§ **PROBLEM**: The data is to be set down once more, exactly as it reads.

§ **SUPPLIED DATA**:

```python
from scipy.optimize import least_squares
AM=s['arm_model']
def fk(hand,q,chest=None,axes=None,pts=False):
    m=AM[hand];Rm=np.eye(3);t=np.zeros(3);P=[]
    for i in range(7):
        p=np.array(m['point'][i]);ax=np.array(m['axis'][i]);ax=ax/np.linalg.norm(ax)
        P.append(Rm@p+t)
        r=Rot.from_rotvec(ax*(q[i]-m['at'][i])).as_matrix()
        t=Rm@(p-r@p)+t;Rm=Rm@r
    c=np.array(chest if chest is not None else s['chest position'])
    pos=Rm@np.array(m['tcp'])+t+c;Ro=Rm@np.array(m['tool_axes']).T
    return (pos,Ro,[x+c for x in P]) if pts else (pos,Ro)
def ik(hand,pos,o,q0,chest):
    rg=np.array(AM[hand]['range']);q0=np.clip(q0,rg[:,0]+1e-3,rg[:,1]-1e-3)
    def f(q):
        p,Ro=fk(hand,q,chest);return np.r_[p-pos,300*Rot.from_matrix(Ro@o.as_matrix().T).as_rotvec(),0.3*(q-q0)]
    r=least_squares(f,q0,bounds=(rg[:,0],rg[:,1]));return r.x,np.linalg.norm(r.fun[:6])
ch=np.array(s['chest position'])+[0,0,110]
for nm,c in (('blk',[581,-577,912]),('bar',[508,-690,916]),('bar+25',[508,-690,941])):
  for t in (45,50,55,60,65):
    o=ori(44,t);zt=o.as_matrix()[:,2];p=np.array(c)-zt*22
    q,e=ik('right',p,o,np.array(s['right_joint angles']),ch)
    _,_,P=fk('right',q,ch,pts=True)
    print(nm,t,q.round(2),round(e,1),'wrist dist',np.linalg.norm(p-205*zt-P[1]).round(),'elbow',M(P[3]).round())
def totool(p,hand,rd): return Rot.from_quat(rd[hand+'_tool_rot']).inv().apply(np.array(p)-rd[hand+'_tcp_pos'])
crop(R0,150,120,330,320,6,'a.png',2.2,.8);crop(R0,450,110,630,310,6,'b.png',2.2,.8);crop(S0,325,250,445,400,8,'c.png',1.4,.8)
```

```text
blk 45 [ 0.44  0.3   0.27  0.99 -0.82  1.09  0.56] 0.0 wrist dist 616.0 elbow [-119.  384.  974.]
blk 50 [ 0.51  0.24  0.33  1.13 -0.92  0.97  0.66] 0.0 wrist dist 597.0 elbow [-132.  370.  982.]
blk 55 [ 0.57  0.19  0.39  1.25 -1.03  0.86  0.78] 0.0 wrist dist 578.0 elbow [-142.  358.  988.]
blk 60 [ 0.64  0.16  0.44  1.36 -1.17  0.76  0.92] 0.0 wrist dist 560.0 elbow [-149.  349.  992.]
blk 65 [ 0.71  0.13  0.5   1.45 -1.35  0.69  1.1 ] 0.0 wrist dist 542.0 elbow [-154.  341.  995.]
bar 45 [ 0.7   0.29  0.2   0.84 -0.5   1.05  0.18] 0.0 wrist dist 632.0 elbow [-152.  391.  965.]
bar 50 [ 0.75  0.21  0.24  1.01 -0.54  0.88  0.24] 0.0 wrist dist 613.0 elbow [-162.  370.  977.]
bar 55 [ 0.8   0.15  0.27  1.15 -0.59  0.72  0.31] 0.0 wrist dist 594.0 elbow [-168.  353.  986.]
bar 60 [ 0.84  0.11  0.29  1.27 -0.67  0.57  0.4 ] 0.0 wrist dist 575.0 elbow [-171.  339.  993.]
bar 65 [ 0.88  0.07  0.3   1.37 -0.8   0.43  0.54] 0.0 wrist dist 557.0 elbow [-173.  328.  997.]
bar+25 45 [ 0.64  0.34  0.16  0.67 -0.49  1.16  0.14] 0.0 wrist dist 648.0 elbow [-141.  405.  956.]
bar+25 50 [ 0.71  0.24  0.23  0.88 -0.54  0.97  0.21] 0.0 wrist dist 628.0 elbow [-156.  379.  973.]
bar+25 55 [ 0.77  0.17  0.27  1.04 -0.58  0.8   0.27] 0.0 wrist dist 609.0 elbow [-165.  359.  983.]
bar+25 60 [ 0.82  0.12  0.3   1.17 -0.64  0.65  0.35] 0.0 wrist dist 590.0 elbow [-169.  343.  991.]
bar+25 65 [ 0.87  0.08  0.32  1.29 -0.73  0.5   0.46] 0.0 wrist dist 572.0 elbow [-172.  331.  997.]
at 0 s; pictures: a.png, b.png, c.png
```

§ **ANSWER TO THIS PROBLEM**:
```python
from scipy.optimize import least_squares
AM=s['arm_model']
def fk(hand,q,chest=None,axes=None,pts=False):
    m=AM[hand];Rm=np.eye(3);t=np.zeros(3);P=[]
    for i in range(7):
        p=np.array(m['point'][i]);ax=np.array(m['axis'][i]);ax=ax/np.linalg.norm(ax)
        P.append(Rm@p+t)
        r=Rot.from_rotvec(ax*(q[i]-m['at'][i])).as_matrix()
        t=Rm@(p-r@p)+t;Rm=Rm@r
    c=np.array(chest if chest is not None else s['chest position'])
    pos=Rm@np.array(m['tcp'])+t+c;Ro=Rm@np.array(m['tool_axes']).T
    return (pos,Ro,[x+c for x in P]) if pts else (pos,Ro)
def ik(hand,pos,o,q0,chest):
    rg=np.array(AM[hand]['range']);q0=np.clip(q0,rg[:,0]+1e-3,rg[:,1]-1e-3)
    def f(q):
        p,Ro=fk(hand,q,chest);return np.r_[p-pos,300*Rot.from_matrix(Ro@o.as_matrix().T).as_rotvec(),0.3*(q-q0)]
    r=least_squares(f,q0,bounds=(rg[:,0],rg[:,1]));return r.x,np.linalg.norm(r.fun[:6])
ch=np.array(s['chest position'])+[0,0,110]
for nm,c in (('blk',[581,-577,912]),('bar',[508,-690,916]),('bar+25',[508,-690,941])):
  for t in (45,50,55,60,65):
    o=ori(44,t);zt=o.as_matrix()[:,2];p=np.array(c)-zt*22
    q,e=ik('right',p,o,np.array(s['right_joint angles']),ch)
    _,_,P=fk('right',q,ch,pts=True)
    print(nm,t,q.round(2),round(e,1),'wrist dist',np.linalg.norm(p-205*zt-P[1]).round(),'elbow',M(P[3]).round())
def totool(p,hand,rd): return Rot.from_quat(rd[hand+'_tool_rot']).inv().apply(np.array(p)-rd[hand+'_tcp_pos'])
crop(R0,150,120,330,320,6,'a.png',2.2,.8);crop(R0,450,110,630,310,6,'b.png',2.2,.8);crop(S0,325,250,445,400,8,'c.png',1.4,.8)
```

```text
blk 45 [ 0.44  0.3   0.27  0.99 -0.82  1.09  0.56] 0.0 wrist dist 616.0 elbow [-119.  384.  974.]
blk 50 [ 0.51  0.24  0.33  1.13 -0.92  0.97  0.66] 0.0 wrist dist 597.0 elbow [-132.  370.  982.]
blk 55 [ 0.57  0.19  0.39  1.25 -1.03  0.86  0.78] 0.0 wrist dist 578.0 elbow [-142.  358.  988.]
blk 60 [ 0.64  0.16  0.44  1.36 -1.17  0.76  0.92] 0.0 wrist dist 560.0 elbow [-149.  349.  992.]
blk 65 [ 0.71  0.13  0.5   1.45 -1.35  0.69  1.1 ] 0.0 wrist dist 542.0 elbow [-154.  341.  995.]
bar 45 [ 0.7   0.29  0.2   0.84 -0.5   1.05  0.18] 0.0 wrist dist 632.0 elbow [-152.  391.  965.]
bar 50 [ 0.75  0.21  0.24  1.01 -0.54  0.88  0.24] 0.0 wrist dist 613.0 elbow [-162.  370.  977.]
bar 55 [ 0.8   0.15  0.27  1.15 -0.59  0.72  0.31] 0.0 wrist dist 594.0 elbow [-168.  353.  986.]
bar 60 [ 0.84  0.11  0.29  1.27 -0.67  0.57  0.4 ] 0.0 wrist dist 575.0 elbow [-171.  339.  993.]
bar 65 [ 0.88  0.07  0.3   1.37 -0.8   0.43  0.54] 0.0 wrist dist 557.0 elbow [-173.  328.  997.]
bar+25 45 [ 0.64  0.34  0.16  0.67 -0.49  1.16  0.14] 0.0 wrist dist 648.0 elbow [-141.  405.  956.]
bar+25 50 [ 0.71  0.24  0.23  0.88 -0.54  0.97  0.21] 0.0 wrist dist 628.0 elbow [-156.  379.  973.]
bar+25 55 [ 0.77  0.17  0.27  1.04 -0.58  0.8   0.27] 0.0 wrist dist 609.0 elbow [-165.  359.  983.]
bar+25 60 [ 0.82  0.12  0.3   1.17 -0.64  0.65  0.35] 0.0 wrist dist 590.0 elbow [-169.  343.  991.]
bar+25 65 [ 0.87  0.08  0.32  1.29 -0.73  0.5   0.46] 0.0 wrist dist 572.0 elbow [-172.  331.  997.]
at 0 s; pictures: a.png, b.png, c.png
```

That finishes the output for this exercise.